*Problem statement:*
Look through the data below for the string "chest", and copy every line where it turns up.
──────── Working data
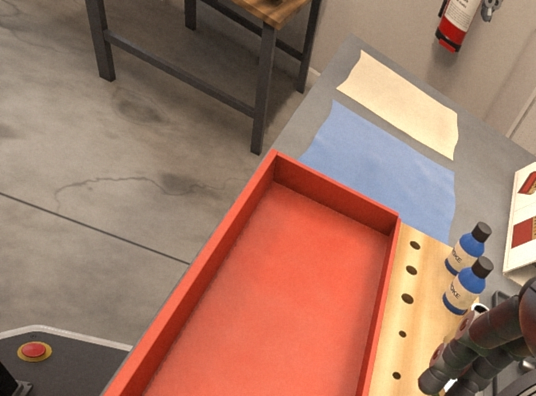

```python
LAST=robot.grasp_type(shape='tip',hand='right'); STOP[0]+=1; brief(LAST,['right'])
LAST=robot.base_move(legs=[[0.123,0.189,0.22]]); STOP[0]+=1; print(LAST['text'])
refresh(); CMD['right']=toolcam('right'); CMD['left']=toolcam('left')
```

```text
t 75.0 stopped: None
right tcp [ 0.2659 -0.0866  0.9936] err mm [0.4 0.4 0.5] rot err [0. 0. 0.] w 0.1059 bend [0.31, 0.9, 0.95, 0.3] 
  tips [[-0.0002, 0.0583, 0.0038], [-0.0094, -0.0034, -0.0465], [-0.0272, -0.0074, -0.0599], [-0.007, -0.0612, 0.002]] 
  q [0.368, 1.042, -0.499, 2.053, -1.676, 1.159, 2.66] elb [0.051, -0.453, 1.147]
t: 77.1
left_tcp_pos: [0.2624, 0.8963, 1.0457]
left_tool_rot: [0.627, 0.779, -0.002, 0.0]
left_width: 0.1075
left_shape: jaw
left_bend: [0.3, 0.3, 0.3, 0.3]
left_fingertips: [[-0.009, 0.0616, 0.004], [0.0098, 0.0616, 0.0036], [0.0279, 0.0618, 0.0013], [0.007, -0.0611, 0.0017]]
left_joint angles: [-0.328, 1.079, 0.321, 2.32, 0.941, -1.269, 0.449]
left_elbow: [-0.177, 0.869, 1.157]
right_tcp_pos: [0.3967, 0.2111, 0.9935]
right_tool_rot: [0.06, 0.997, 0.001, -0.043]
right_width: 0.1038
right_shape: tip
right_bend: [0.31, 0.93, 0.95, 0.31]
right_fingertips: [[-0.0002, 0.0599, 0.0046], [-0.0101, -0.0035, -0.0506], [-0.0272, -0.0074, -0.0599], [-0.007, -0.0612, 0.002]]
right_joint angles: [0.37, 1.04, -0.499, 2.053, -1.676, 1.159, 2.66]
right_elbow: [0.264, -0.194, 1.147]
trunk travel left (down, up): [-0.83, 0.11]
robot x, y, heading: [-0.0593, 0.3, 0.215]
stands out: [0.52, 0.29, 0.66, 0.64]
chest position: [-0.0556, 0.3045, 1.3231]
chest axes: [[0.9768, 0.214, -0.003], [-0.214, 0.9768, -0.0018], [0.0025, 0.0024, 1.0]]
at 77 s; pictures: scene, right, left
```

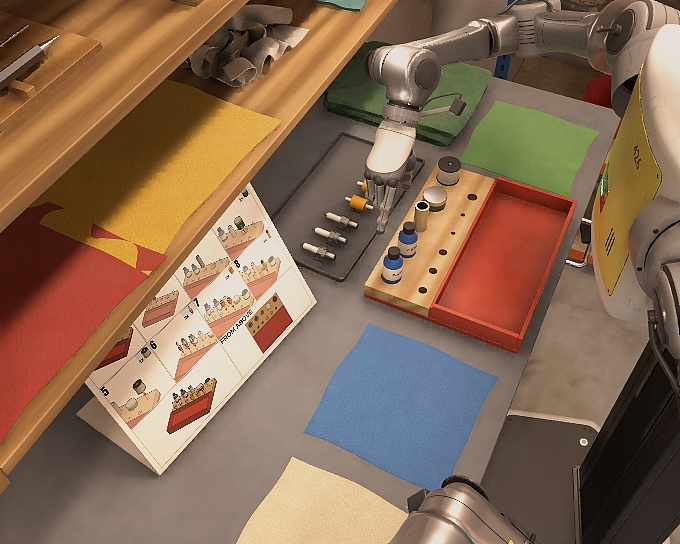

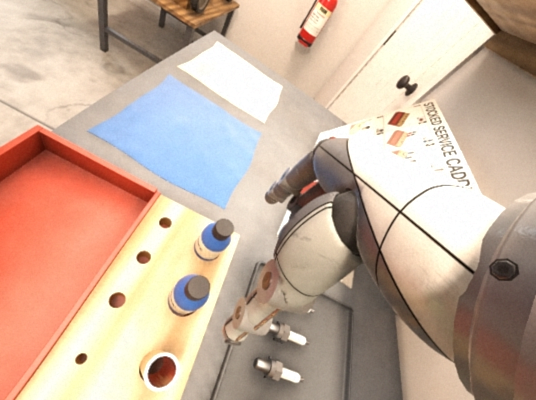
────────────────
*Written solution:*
chest position: [-0.0556, 0.3045, 1.3231]
chest axes: [[0.9768, 0.214, -0.003], [-0.214, 0.9768, -0.0018], [0.0025, 0.0024, 1.0]]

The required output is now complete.